TSPL-EZ est la famille de compatibilité et d'émulation de TSC, et non une autre manière d'écrire chaque commande TSPL. Le suffixe et les émulations prises en charge varient selon le modèle. TSC indique par exemple pour la RE310 le langage TSPL-EZC (EPL2, ZPL2, CPCL), or ESC-POS (page produit de la TSC RE310). D'autres modèles TSC peuvent afficher une variante TSPL-EZ différente ou un autre ensemble de compatibilités.
Pour une application d'étiquetage, la prise en charge native de TSPL a de la valeur quand les imprimantes TSC représentent une part significative du parc client. Les émulations rendent aussi une imprimante TSC utile en développement, mais elles ne prouvent pas que la sortie correspondra à une implémentation native du langage émulé dans tous les cas limites.
Brother, ce sont deux univers de commandes distincts
Brother est facile à mal classer, car ses gammes ne suivent pas toutes le même modèle d'intégration. La famille QL en est l'exemple le plus net.
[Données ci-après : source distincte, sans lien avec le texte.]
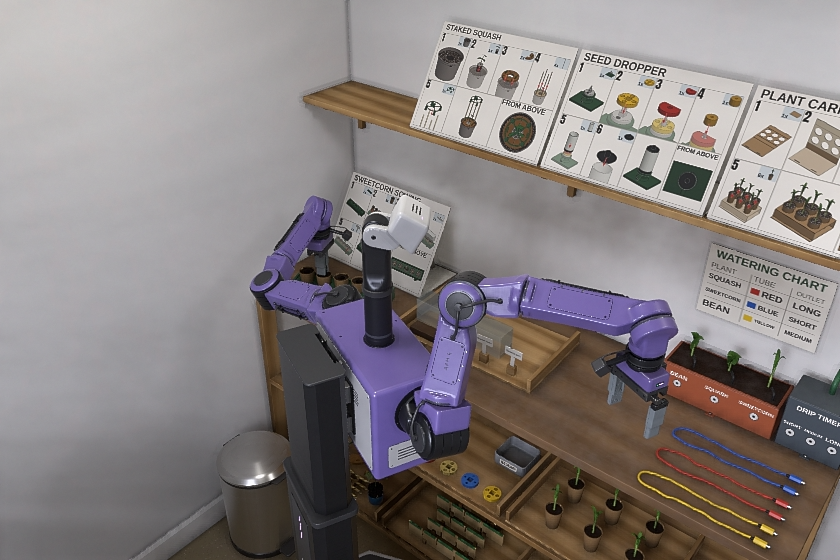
La matrice développeur de Brother indique que les QL-820NWB et QL-820NWBc prennent en charge Raster, ESC/P et P-touch Template. Elle indique que la QL-800 ne gère que Raster, et attribue à plusieurs autres modèles QL leurs propres combinaisons (matrice des modèles de la référence de commandes Brother).
Ce sont là les interfaces de commandes standard actuellement documentées pour la QL-820NWBc. Les suffixes de modèle et les variantes régionales comptent toutefois. Une ancienne fiche européenne officielle de la série QL-800 annonçait une émulation ZPL II pour la QL-820NWB upon request (fiche série QL-800 de Brother Europe). Vérifiez le suffixe du modèle, la région, le firmware et la configuration optionnelle avant d'affirmer sans nuance que toutes les QL-820 gèrent ZPL. Raster reste la voie directe clairement documentée sur cette génération de QL.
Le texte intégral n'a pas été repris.